Les résultats du premier tour de l'élection présidentielle © TF1/LCIRéactions à l'UMP :
Brice Hortefeux, ministre des collectivités territoriales : "La porte n'est pas fermée (...) mais nous, on s'adresse, comme au premier tour, aux électeurs. On ne passe pas par les appareils. La conversation, l'entretien, le face à face, c'est avec l'électeur", a-t-il insisté sur France Inter. Pour lui, "les valeurs portées par François Bayrou sont naturellement beaucoup mieux incarnées par Nicolas Sarkozy que défendues par Ségolène Royal".
Jean-Louis Borloo, ministre de la Cohésion sociale : "Si Nicolas Sarkozy était président de la République, je trouverais, pour ma part, nécessaire, indispensable, heureux, qu'il y ait des membres de l'UDF qui soient massivement au gouvernement", a-t-il déclaré sur France Inter. Selon lui, l'idée de François Bayrou de "faire travailler ensemble les gens de gauche et de droite a surnagé", au vu des résultats du premier tour, "malgré le vote utile qui a laminé à peu près tout le monde".
Réactions au PS :
François Hollande, Premier secrétaire : "Beaucoup d'électeurs qui se sont prononcés pour François Bayrou voulaient battre Nicolas Sarkozy" au premier tour de l'élection présidentielle, a-t-il dit sur RTL. "J'imagine mal ces électeurs faire maintenant le choix de Nicolas Sarkozy". "C'était d'ailleurs le sens de la campagne de François Bayrou: faites un vote utile, disait-il, parce que je peux, moi, battre Nicolas Sarkozy". Il a appelé les militants PS à "convaincre" les centristes "de voter pour celle qui représente le plus le message de la rénovation politique et le souci de ne pas confisquer le pouvoir". François Hollande a aussi assuré que la victoire de la candidate de la gauche était possible.
Jean-Marc Ayrault, président du groupe socialiste à l'Assemblée nationale : "Rien n'est joué, c'est une nouvelle campagne qui commence, il y a deux projets, deux démarches, cela clarifie les choses", a-t-il dit sur RTL. Pour lui, "il y a un fort courant en France pour ne pas mettre Nicolas Sarkozy comme président de la République et, (dans) ce courant là, il y a à la fois la gauche, les écologistes, mais aussi une large partie des électeurs de François Bayrou".
Réactions à l'UDF :
Marielle de Sarnez, directrice de campagne de François Bayrou : elle s'est réjouie qu'il y ait "désormais une force nouvelle en France". "Cette force, on va la faire vivre, on va l'élargir et c'est cela qui va être sur les tablettes demain (...). Cette force de rénovation est en route et désormais rien ne l'arrêtera. C'est le début d'une histoire", a-t-elle dit. Elle a confirmé que François Bayrou "s'exprimera mercredi". "Une chose est sûre : nous ne sommes pas à vendre !", dit-elle dans un entretien au Parisien publié lundi, en réponse à la question "vers qui pencherez-vous" au second tour le 6 mai.
Jean-Marie Cavada, député européen : "Nous n'avons pas fini de réfléchir", a déclaré le député européen, qui soutient François Bayrou, interrogé sur France 2 sur une éventuelle consigne de vote au second tour. "Nous ne voulons pas revenir en arrière, nous ne voulons pas décevoir ceux qui nous ont suivi" a-t-il ajouté, précisant qu'"une démarche de cette nature, qui est fortement nouvelle dans ce pays, ne peut pas déboucher d'un seul coup".
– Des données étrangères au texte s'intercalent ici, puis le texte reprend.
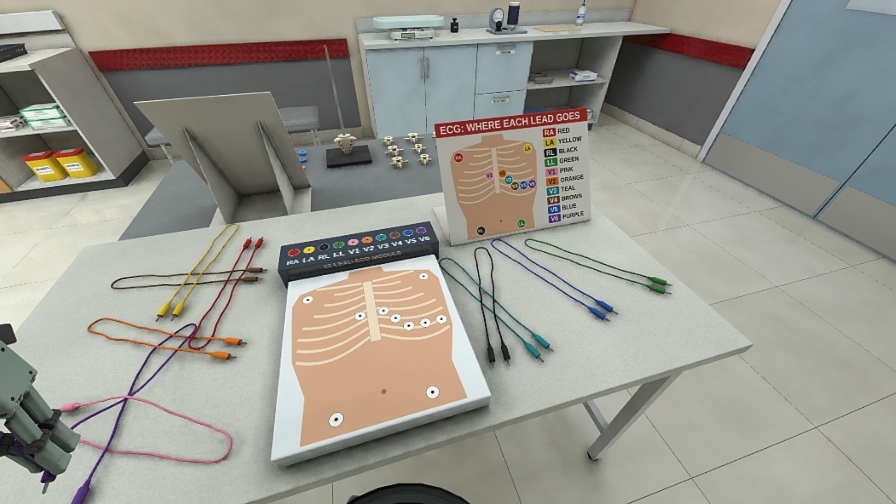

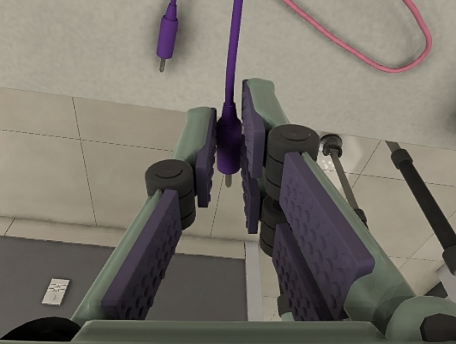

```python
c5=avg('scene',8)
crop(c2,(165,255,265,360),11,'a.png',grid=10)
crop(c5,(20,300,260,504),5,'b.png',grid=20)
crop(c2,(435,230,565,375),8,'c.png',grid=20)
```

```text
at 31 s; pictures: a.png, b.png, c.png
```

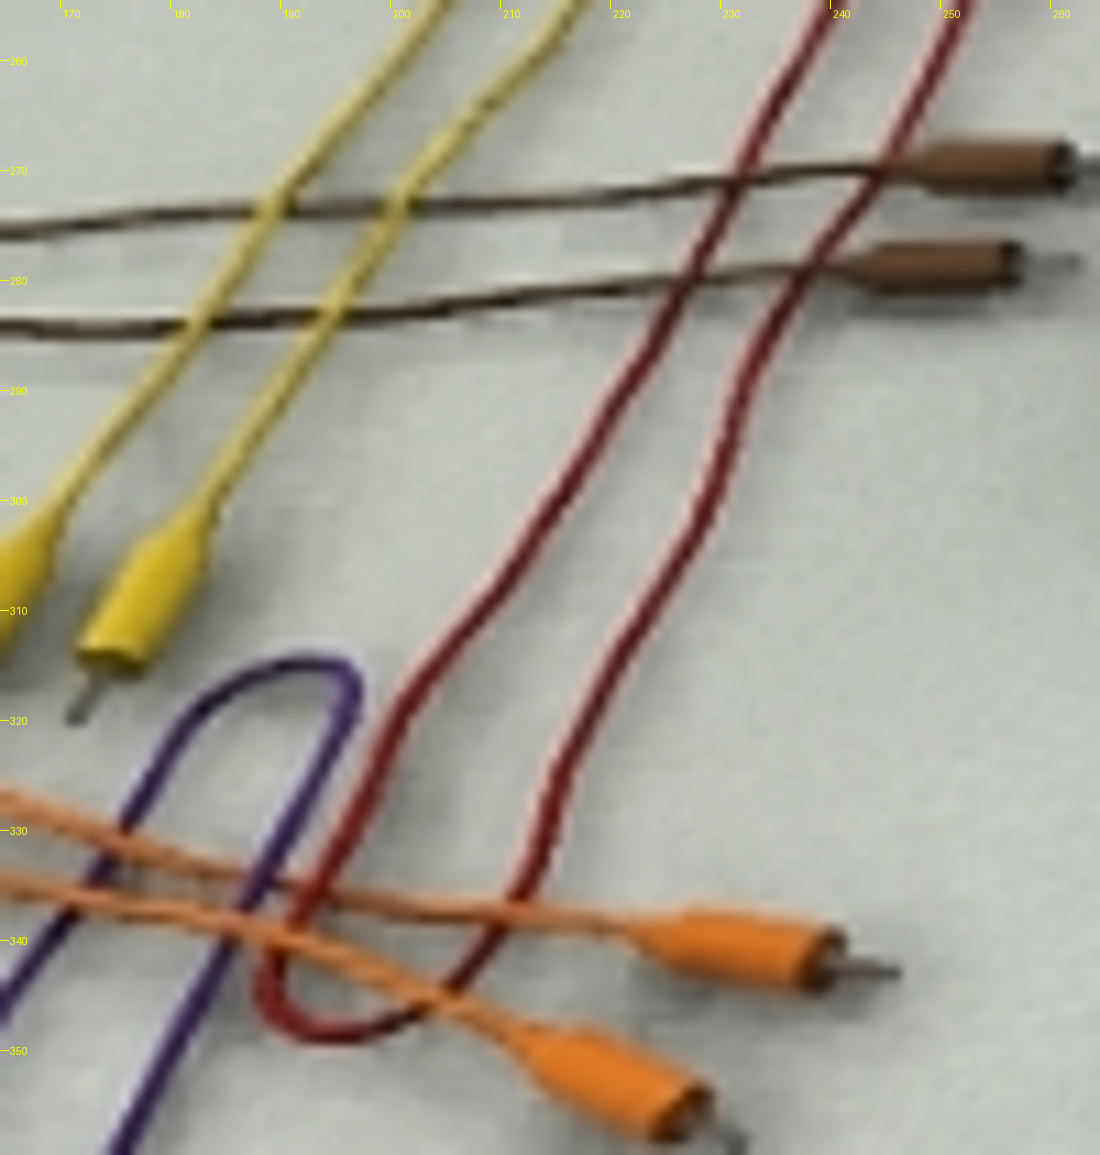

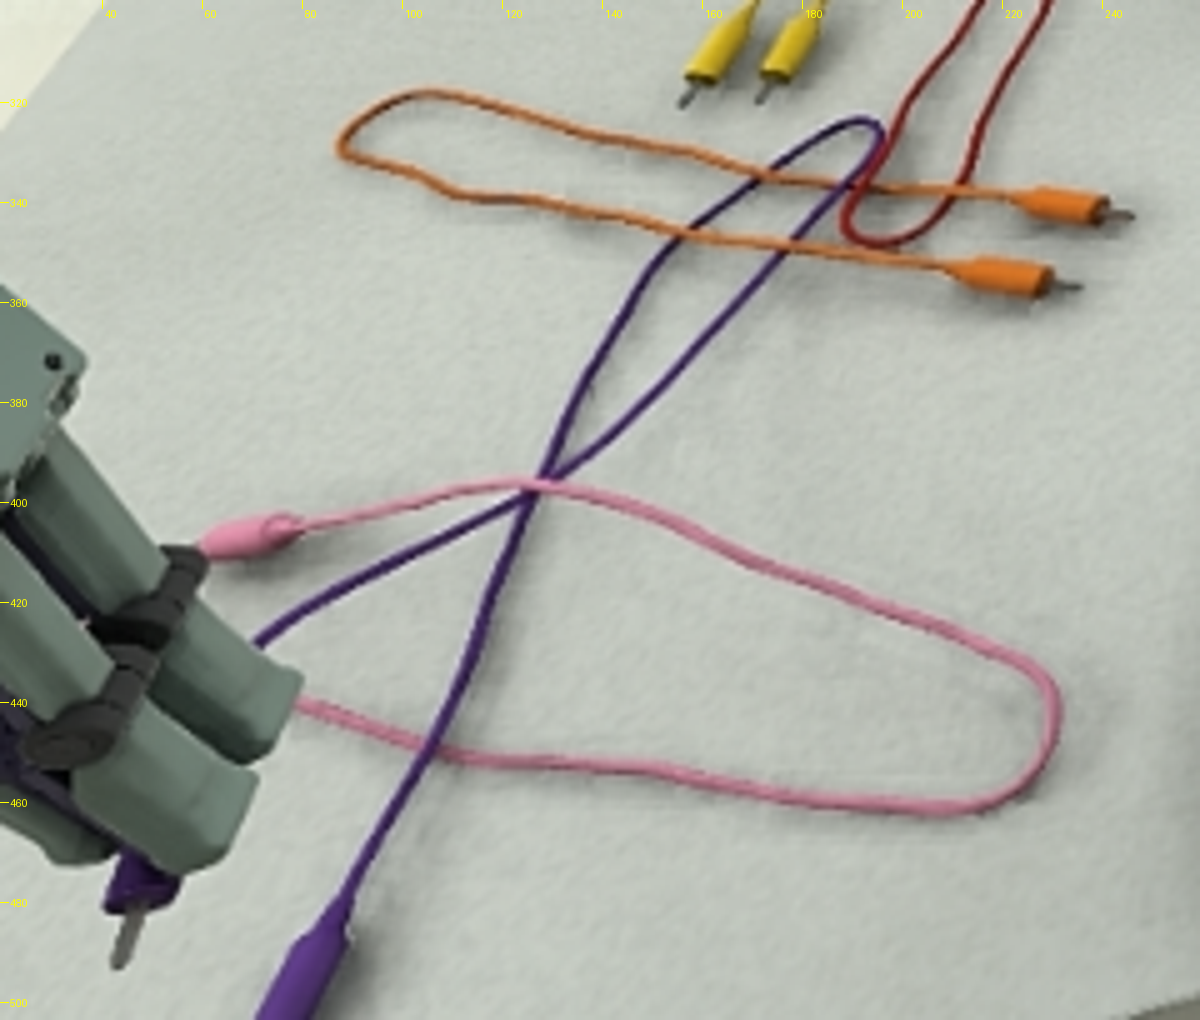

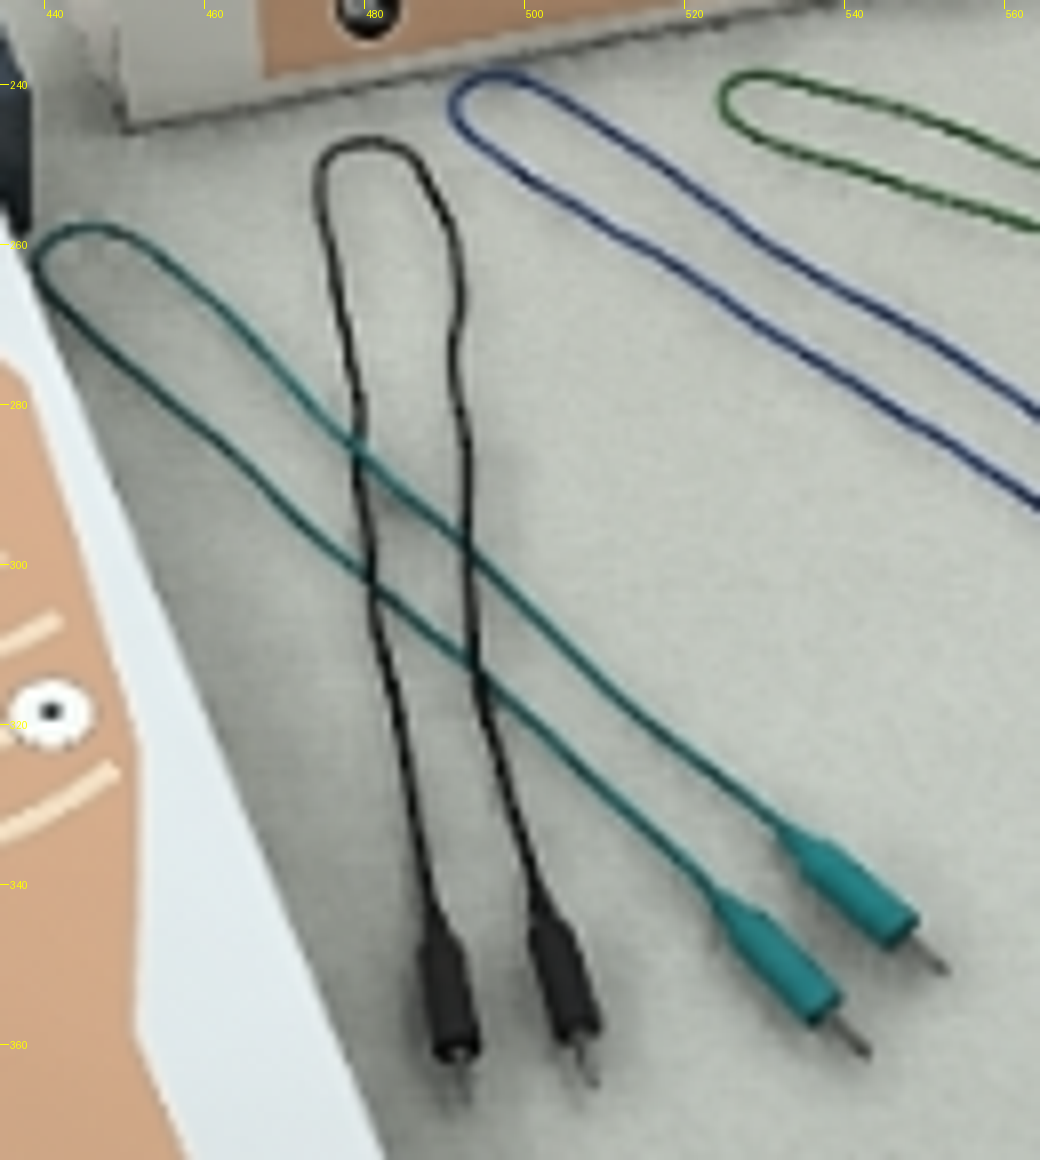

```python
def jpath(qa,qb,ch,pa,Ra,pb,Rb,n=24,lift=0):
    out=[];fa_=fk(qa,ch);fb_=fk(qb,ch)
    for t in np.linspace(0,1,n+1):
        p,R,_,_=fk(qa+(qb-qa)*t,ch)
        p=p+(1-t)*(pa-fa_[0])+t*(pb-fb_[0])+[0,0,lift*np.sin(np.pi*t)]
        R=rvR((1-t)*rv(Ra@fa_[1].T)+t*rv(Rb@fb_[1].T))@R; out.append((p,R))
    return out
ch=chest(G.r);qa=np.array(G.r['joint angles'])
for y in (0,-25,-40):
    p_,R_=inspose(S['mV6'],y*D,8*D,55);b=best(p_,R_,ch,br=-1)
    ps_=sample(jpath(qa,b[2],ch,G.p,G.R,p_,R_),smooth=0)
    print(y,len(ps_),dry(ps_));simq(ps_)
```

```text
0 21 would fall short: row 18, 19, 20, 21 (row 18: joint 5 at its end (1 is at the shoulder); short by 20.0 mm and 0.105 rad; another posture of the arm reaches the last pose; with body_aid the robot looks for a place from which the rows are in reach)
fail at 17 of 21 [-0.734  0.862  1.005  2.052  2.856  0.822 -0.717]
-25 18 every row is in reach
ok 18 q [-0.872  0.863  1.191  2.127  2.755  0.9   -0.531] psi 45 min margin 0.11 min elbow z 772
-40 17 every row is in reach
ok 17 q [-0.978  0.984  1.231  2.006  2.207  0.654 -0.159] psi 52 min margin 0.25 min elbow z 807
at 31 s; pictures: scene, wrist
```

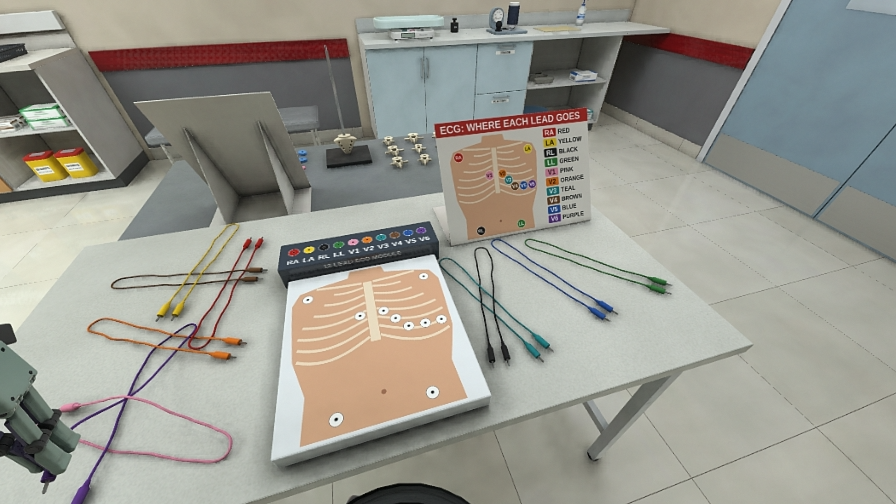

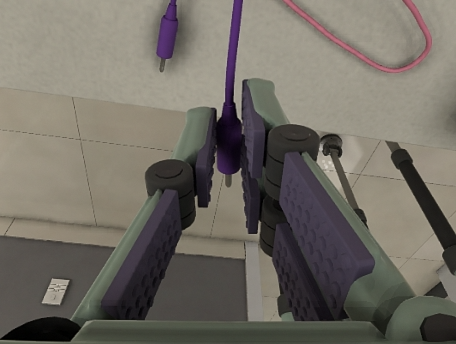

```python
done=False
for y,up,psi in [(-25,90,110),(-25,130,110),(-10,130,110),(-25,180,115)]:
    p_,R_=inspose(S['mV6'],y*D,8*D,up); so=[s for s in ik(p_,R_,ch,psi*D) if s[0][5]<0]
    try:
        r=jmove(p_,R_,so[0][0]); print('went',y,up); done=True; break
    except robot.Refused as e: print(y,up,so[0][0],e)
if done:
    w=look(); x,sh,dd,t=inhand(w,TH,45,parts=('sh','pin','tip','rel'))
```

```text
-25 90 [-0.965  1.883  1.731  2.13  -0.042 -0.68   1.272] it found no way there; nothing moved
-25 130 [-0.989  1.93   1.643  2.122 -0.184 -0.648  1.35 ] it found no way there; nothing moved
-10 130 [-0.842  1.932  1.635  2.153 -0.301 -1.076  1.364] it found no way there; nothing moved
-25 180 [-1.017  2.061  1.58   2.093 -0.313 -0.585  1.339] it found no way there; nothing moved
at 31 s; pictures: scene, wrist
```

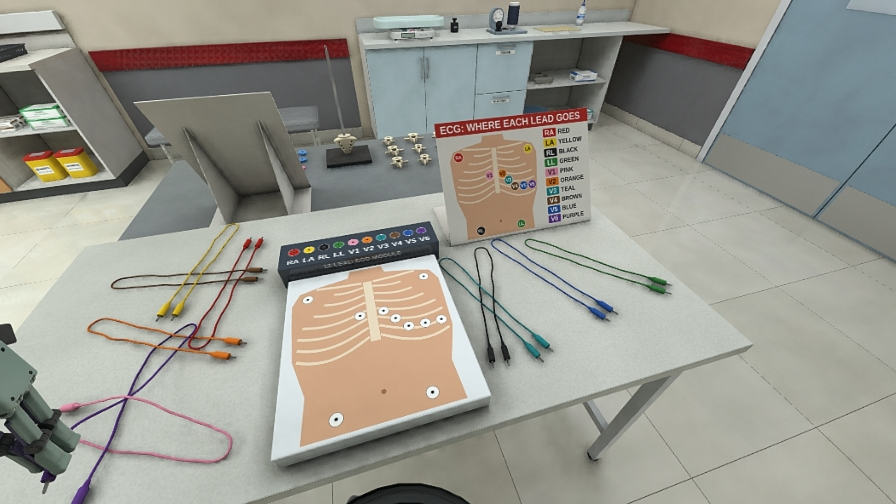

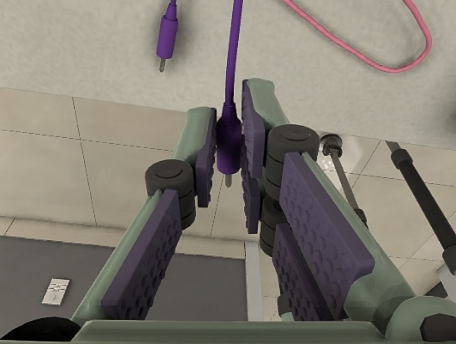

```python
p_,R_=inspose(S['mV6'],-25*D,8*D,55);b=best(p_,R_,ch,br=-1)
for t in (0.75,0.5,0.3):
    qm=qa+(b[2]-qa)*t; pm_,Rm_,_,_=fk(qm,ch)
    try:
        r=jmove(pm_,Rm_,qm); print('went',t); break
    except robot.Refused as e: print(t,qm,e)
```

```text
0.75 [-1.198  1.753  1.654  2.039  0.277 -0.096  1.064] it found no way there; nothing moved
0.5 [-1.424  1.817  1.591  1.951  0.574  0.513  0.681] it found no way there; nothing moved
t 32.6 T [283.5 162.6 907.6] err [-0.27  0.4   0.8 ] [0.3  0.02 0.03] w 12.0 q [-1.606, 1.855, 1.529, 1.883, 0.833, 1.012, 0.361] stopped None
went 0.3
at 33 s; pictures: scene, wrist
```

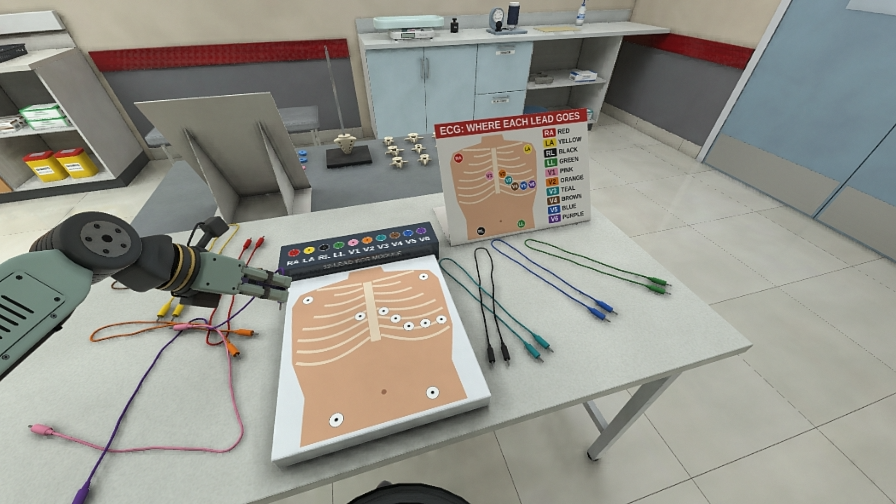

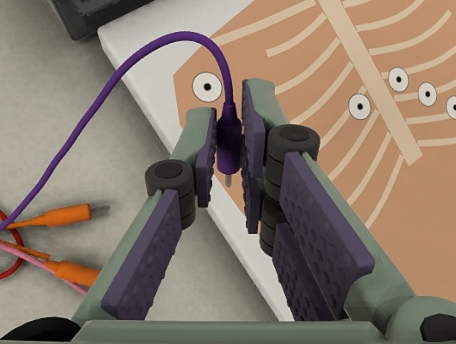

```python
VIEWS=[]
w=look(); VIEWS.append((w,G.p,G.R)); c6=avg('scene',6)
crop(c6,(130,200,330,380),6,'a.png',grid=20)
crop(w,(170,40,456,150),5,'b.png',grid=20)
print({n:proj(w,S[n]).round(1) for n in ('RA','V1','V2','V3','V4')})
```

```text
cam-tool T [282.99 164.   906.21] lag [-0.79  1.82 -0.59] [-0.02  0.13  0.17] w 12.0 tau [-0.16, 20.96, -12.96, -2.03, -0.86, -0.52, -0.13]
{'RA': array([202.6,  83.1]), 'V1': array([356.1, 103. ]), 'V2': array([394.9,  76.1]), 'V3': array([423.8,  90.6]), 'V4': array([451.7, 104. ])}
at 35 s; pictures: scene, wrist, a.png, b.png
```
Jean-Christophe Lagarde, député de Bobigny : "Entre le premier et le deuxième tour il y a 15 jours, et je ne vois pas pourquoi on serait obligé courir dès le lendemain" vers un candidat ou un autre, a-t-il déclaré sur France-Info. "On ne va pas entrer dans de petites négociations de couloirs comme d'autres le font habituellement (...). Nous voulons sortir du système binaire. On va réfléchir à la meilleure façon de faire respecter les gens qui disent 'on veut changer la vie politique dans ce pays' ", a-t-il ajouté.